— Вот, вот, и он Гумилева любил. Во всем был партии предан, только простить не мог, что Гумилева расстреляли. Помню, когда Сталин объявил Маяковского лучшим, талантливейшим поэтом, он сказал мне: а все-таки лучшим, талантливейшим поэтом был и остается Гумилев. Ведь Гумилева и Бухарин цитировал на Первом съезде писателей. Сам-то я больше насчет Есенина, признаться.
— Так что же, генерал Зегзицын поэтом был?
— Нет, просто стихи писал. Как вы. Ведь Зегзицыны — род старинный, хотя и как бы заштатный, В дружине князя Игоря был юный витязь Мстислав, отрок редкостной отваги. Он в разведку ходил, а потом кричал в роще зегзицей, сигнал подавал. От него и пошел род Зегзицыных. В том роду отец сына непременно называл Мстиславом. Потому-то все Зегзицыны — Мстиславы.
— Никогда не слыхал про такой род. Где о нем прочитать можно?

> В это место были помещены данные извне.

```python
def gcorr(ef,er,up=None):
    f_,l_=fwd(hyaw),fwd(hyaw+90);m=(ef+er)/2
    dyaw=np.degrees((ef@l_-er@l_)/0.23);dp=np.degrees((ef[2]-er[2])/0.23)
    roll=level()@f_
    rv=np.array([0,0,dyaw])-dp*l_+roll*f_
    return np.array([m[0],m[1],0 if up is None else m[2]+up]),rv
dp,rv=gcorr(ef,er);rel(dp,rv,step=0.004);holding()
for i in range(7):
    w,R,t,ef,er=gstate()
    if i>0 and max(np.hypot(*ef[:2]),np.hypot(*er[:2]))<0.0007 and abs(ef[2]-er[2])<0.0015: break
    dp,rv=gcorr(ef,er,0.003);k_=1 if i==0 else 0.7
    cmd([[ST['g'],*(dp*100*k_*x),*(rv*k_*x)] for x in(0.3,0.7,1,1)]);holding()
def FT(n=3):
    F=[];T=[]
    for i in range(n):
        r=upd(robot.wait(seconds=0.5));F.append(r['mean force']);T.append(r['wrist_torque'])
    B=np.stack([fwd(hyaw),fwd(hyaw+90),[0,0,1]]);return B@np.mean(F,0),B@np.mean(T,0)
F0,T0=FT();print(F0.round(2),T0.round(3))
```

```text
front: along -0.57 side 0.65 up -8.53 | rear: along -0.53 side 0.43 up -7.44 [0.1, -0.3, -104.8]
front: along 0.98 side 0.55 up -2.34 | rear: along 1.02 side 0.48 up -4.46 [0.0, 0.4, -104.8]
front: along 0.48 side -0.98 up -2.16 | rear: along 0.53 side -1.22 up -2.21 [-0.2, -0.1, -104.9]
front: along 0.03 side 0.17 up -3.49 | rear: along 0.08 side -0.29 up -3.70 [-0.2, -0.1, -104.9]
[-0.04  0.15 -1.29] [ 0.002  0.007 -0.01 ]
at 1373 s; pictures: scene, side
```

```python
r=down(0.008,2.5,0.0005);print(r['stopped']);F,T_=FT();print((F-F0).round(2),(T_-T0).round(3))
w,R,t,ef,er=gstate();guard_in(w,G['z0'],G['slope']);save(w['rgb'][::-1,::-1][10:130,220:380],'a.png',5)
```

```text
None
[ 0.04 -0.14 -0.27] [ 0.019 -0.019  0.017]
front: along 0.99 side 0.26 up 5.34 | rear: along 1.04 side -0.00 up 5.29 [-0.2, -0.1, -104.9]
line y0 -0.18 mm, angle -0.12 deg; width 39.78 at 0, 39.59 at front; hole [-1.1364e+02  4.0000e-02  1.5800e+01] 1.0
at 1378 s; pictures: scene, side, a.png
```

— А в летописи, не припомню сейчас в какой. Тот Мстислав Зегзица был родом древлянин, родной племянник князя Мала. И любил тот Зегзица княгиню Ольгу, и та тоже на него, говорят, заглядывалась. Князь Мал и убил-то Игоря, чтобы племянник его мог ко княгине посвататься. Сам-то Зегзица в ту пору в отлучке был. Степнякам отпор давал. Рассказывают, будто князь Мал сам за Ольгу сватался, а на самом деле он ее своему племяннику высватать хотел. Но когда Мстислав Зегзица узнал, что князь Игорь вероломно убит, он только прощенья у княгини попросил и счел, что род его навеки проклят. Ольгу благословил он за то, что древлянский град она сожгла. Потому Зегзицыны и держались всегда в тени, и все были воинами, чтобы кровью со своего рода проклятье смыть.
— А генерал Зегзицын?
— Он в империалистическую из университета ушел на фронт. До поручика дослужился. Георгиевский кавалер. Сам-то я из простых казаков, но тоже хорунжим был. Признаться, и мне святой Георгий тронул дважды пулею нетронутую грудь. Мы с ним в Красной Армии встретились, подружились и даже на «ты» перешли, хотя мне попервоначалу непривычно было.
— А потом?
— А потом… потом расстреляли его. Аккурат тебе два годика исполнилось, когда расстреляли отца твоего.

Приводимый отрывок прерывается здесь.